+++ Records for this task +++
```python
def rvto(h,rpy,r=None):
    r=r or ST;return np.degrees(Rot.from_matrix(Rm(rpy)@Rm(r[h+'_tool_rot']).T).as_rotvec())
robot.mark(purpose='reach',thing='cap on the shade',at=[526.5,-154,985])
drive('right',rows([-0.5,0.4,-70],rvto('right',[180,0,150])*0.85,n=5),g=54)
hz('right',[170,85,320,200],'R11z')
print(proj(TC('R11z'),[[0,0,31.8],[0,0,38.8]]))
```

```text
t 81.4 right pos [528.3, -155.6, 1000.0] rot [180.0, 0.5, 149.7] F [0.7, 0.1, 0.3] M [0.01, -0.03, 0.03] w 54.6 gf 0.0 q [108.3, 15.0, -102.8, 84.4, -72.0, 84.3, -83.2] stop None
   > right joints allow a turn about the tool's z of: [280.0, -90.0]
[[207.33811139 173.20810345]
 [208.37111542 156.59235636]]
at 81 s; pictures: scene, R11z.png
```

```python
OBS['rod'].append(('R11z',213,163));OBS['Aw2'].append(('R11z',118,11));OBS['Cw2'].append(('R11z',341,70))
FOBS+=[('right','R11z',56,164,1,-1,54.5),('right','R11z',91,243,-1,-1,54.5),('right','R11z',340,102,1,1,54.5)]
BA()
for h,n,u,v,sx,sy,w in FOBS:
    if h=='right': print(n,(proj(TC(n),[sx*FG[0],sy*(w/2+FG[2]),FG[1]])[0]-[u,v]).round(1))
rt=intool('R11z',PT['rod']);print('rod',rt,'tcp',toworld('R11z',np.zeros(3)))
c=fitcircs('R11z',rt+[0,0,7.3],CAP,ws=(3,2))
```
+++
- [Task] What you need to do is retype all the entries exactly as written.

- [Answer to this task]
```python
def rvto(h,rpy,r=None):
    r=r or ST;return np.degrees(Rot.from_matrix(Rm(rpy)@Rm(r[h+'_tool_rot']).T).as_rotvec())
robot.mark(purpose='reach',thing='cap on the shade',at=[526.5,-154,985])
drive('right',rows([-0.5,0.4,-70],rvto('right',[180,0,150])*0.85,n=5),g=54)
hz('right',[170,85,320,200],'R11z')
print(proj(TC('R11z'),[[0,0,31.8],[0,0,38.8]]))
```

```text
t 81.4 right pos [528.3, -155.6, 1000.0] rot [180.0, 0.5, 149.7] F [0.7, 0.1, 0.3] M [0.01, -0.03, 0.03] w 54.6 gf 0.0 q [108.3, 15.0, -102.8, 84.4, -72.0, 84.3, -83.2] stop None
   > right joints allow a turn about the tool's z of: [280.0, -90.0]
[[207.33811139 173.20810345]
 [208.37111542 156.59235636]]
at 81 s; pictures: scene, R11z.png
```

```python
OBS['rod'].append(('R11z',213,163));OBS['Aw2'].append(('R11z',118,11));OBS['Cw2'].append(('R11z',341,70))
FOBS+=[('right','R11z',56,164,1,-1,54.5),('right','R11z',91,243,-1,-1,54.5),('right','R11z',340,102,1,1,54.5)]
BA()
for h,n,u,v,sx,sy,w in FOBS:
    if h=='right': print(n,(proj(TC(n),[sx*FG[0],sy*(w/2+FG[2]),FG[1]])[0]-[u,v]).round(1))
rt=intool('R11z',PT['rod']);print('rod',rt,'tcp',toworld('R11z',np.zeros(3)))
c=fitcircs('R11z',rt+[0,0,7.3],CAP,ws=(3,2))
```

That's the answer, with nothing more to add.